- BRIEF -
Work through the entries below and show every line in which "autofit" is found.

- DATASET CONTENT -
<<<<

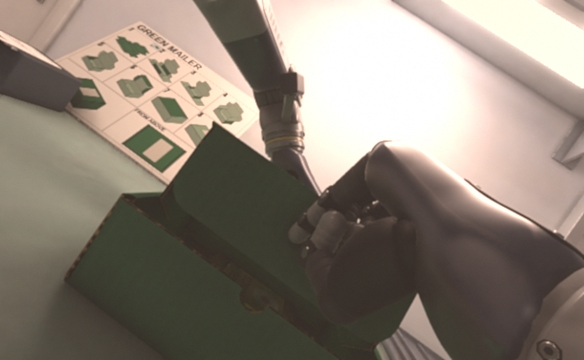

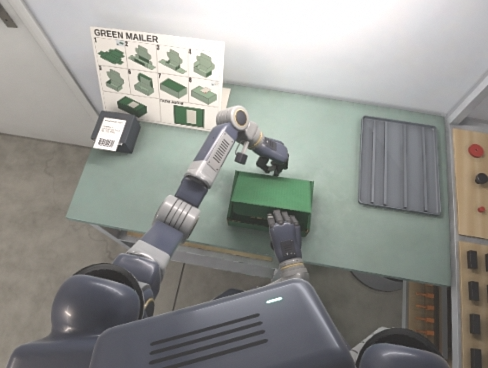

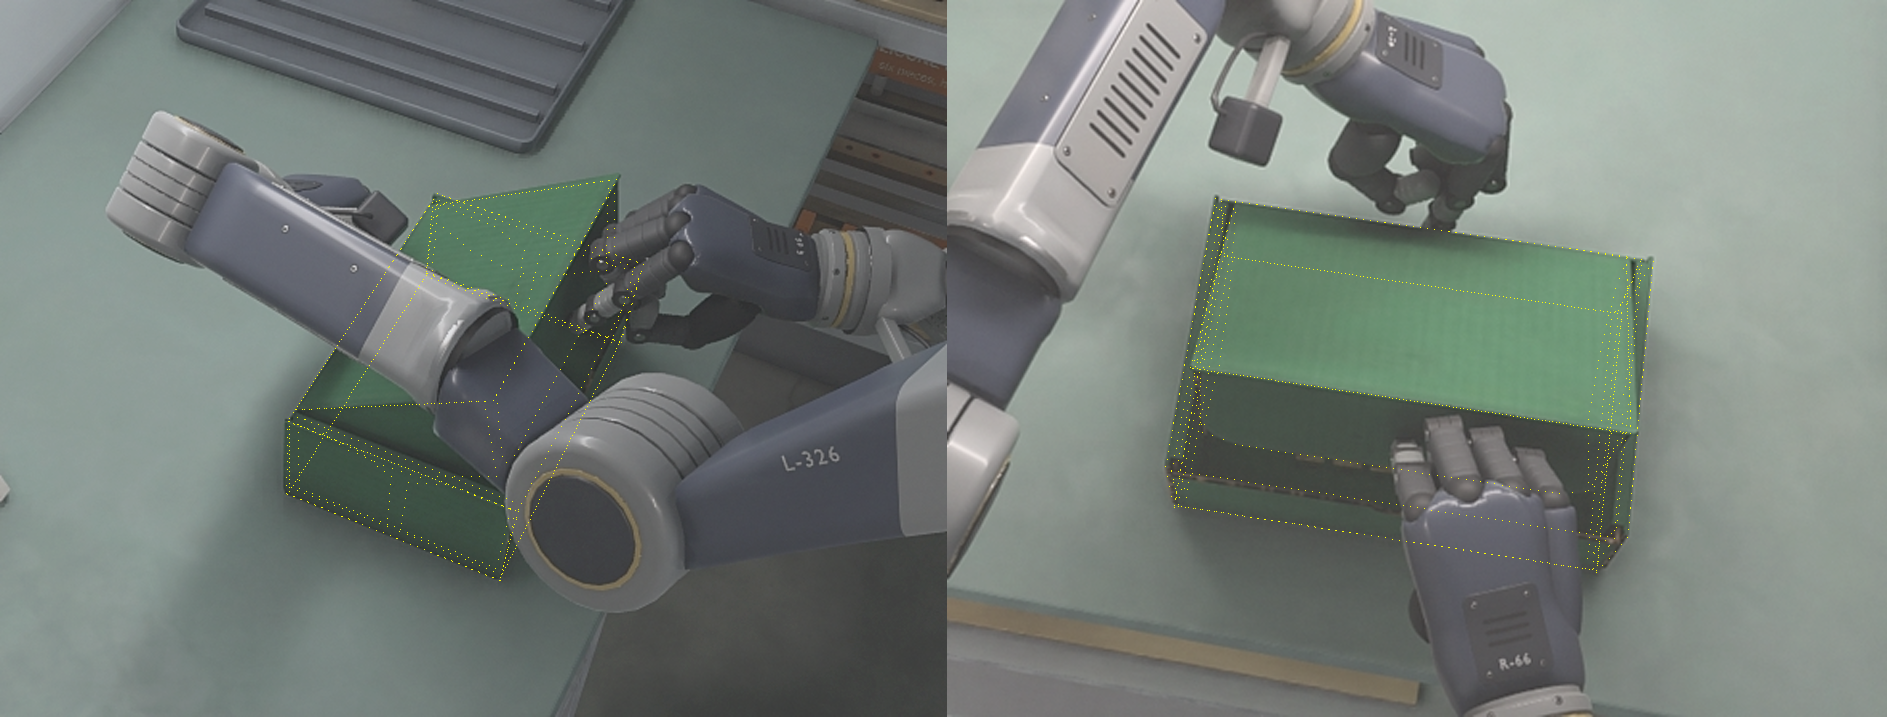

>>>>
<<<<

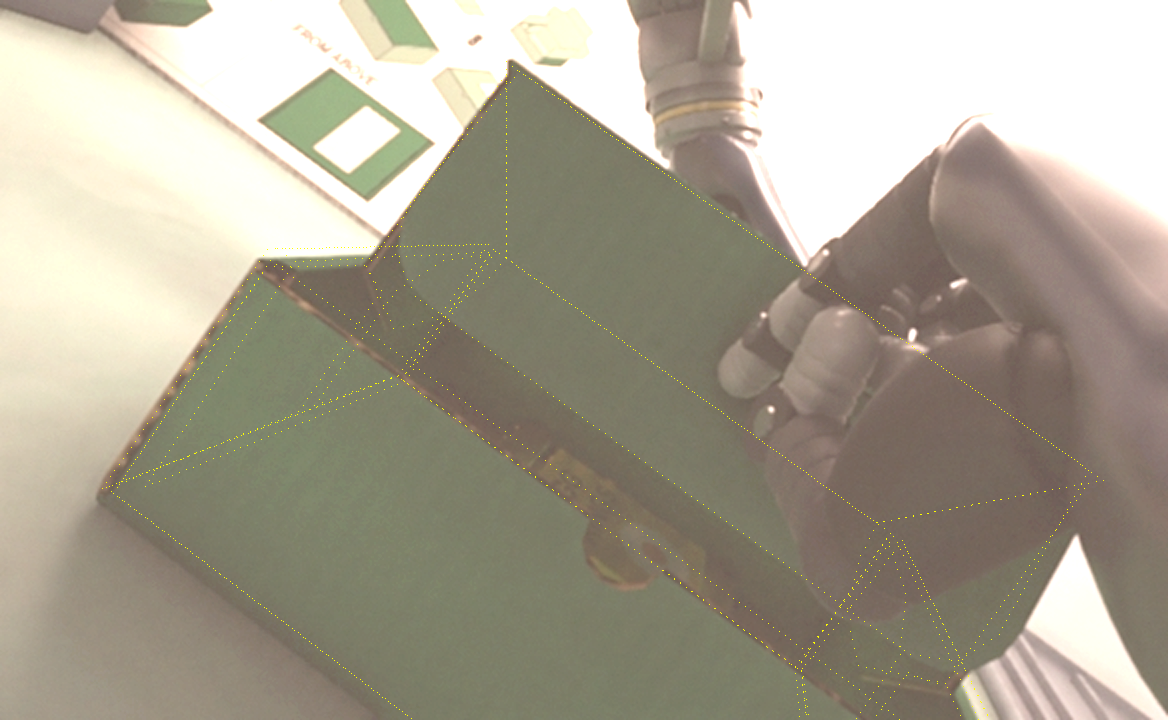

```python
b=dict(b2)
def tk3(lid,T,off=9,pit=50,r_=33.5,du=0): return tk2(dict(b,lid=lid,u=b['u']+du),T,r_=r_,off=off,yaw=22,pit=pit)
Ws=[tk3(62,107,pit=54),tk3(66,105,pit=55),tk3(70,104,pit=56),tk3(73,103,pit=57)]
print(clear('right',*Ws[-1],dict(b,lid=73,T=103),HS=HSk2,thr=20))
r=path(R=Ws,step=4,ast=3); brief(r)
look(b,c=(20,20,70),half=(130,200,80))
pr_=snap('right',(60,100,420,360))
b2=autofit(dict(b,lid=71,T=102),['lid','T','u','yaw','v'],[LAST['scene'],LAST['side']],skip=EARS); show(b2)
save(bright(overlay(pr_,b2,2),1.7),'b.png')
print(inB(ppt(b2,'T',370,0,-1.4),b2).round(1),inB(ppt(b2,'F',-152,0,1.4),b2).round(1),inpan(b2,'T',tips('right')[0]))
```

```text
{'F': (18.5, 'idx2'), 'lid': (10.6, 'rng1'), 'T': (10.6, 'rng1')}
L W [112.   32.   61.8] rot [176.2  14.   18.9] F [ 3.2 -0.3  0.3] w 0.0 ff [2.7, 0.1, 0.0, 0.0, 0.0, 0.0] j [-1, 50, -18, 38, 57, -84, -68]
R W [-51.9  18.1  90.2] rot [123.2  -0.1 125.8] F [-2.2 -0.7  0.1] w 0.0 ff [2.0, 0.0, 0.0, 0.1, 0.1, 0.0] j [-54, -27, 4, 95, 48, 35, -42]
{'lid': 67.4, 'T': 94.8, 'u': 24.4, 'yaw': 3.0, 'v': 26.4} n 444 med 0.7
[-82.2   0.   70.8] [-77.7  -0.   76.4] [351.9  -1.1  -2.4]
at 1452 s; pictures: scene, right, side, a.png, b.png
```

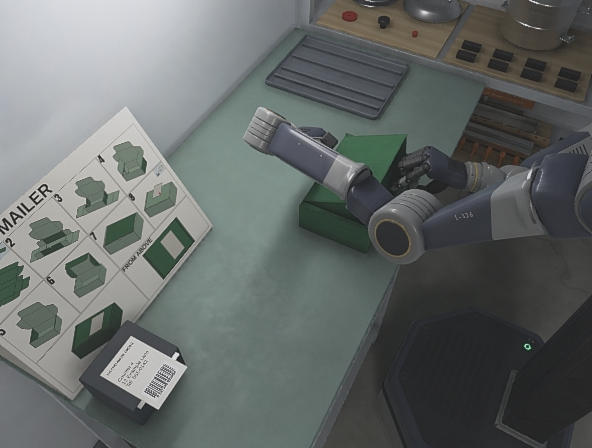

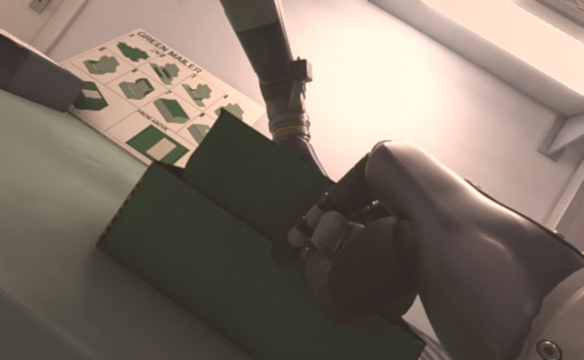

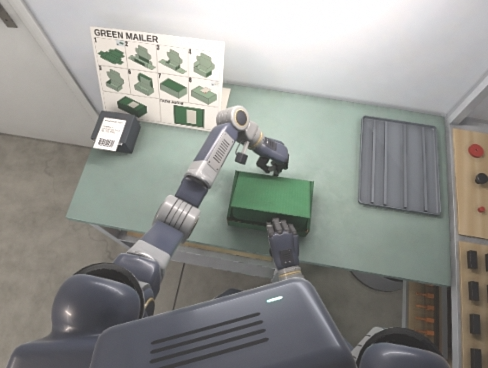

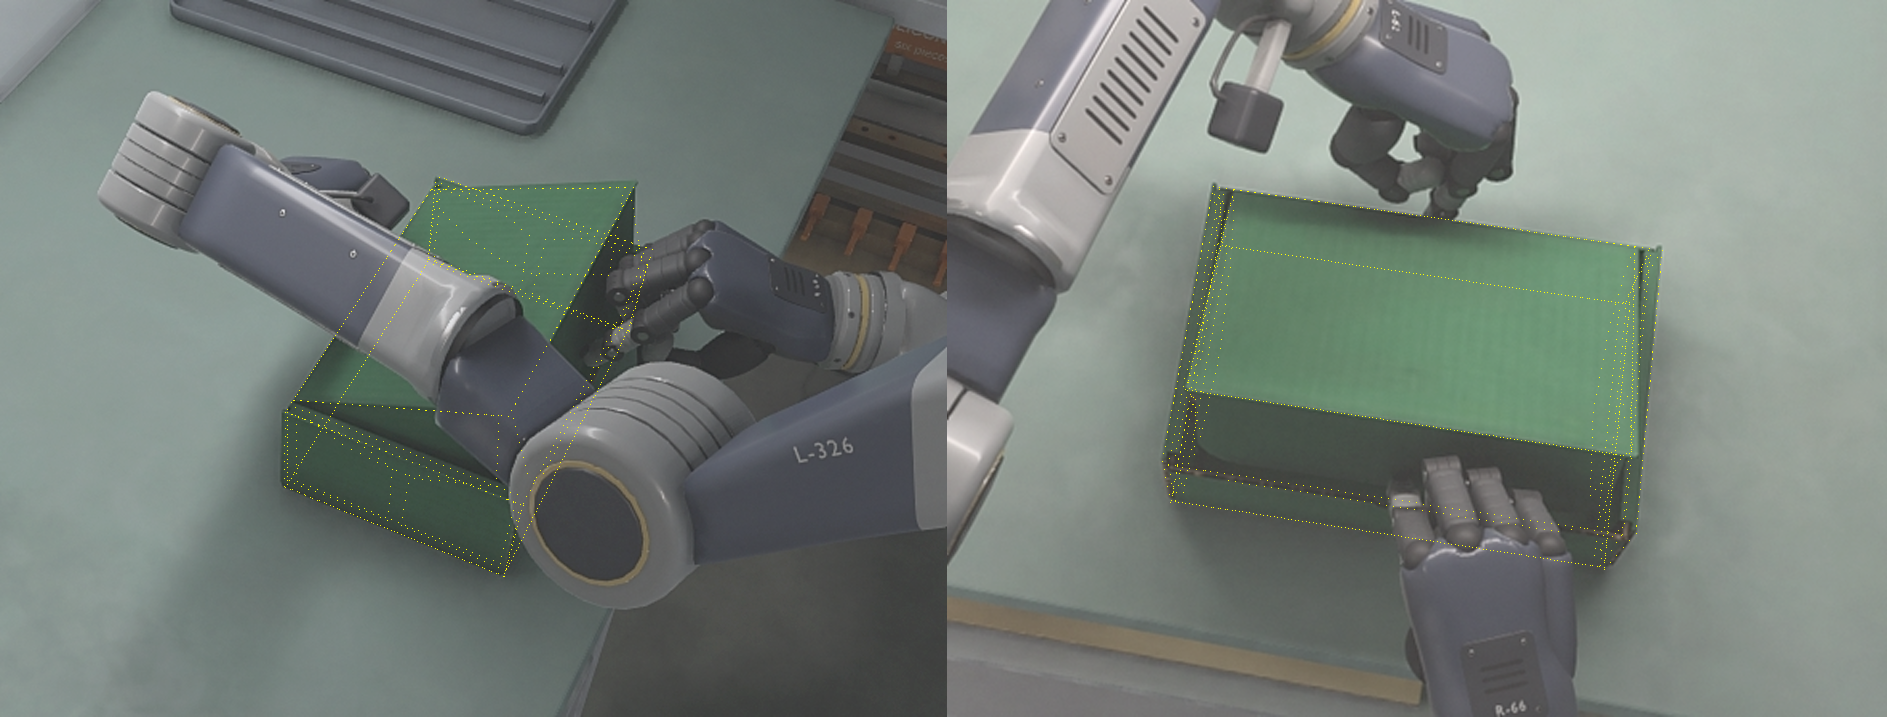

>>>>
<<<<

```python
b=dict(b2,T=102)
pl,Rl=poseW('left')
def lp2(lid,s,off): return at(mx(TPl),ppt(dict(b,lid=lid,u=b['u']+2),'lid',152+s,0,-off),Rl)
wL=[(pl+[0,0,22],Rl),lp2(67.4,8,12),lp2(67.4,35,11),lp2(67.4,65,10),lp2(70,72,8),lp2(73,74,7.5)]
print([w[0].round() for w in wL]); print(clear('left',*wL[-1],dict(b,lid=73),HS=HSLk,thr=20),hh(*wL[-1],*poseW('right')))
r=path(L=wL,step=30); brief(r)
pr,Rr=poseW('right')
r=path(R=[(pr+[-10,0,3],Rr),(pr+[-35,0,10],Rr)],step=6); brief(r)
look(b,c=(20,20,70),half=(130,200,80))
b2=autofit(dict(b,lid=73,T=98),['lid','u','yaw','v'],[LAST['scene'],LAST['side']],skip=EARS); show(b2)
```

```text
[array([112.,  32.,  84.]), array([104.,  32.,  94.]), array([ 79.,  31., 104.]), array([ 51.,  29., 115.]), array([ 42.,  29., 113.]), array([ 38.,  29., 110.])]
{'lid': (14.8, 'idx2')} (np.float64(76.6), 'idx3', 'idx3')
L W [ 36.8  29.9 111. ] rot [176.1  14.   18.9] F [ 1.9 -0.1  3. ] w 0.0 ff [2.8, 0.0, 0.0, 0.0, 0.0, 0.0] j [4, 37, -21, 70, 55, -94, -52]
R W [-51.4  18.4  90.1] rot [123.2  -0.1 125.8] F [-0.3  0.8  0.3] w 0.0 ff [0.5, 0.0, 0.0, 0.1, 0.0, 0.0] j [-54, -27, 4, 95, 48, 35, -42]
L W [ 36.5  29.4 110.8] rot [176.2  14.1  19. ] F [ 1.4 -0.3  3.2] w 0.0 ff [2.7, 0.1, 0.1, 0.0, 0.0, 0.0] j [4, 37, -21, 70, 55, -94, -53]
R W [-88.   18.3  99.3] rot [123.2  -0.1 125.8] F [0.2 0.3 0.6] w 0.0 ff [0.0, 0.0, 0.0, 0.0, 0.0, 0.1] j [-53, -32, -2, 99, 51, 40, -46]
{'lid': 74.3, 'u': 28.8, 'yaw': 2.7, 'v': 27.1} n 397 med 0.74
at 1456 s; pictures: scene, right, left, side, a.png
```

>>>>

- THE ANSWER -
b2=autofit(dict(b,lid=71,T=102),['lid','T','u','yaw','v'],[LAST['scene'],LAST['side']],skip=EARS); show(b2)
b2=autofit(dict(b,lid=73,T=98),['lid','u','yaw','v'],[LAST['scene'],LAST['side']],skip=EARS); show(b2)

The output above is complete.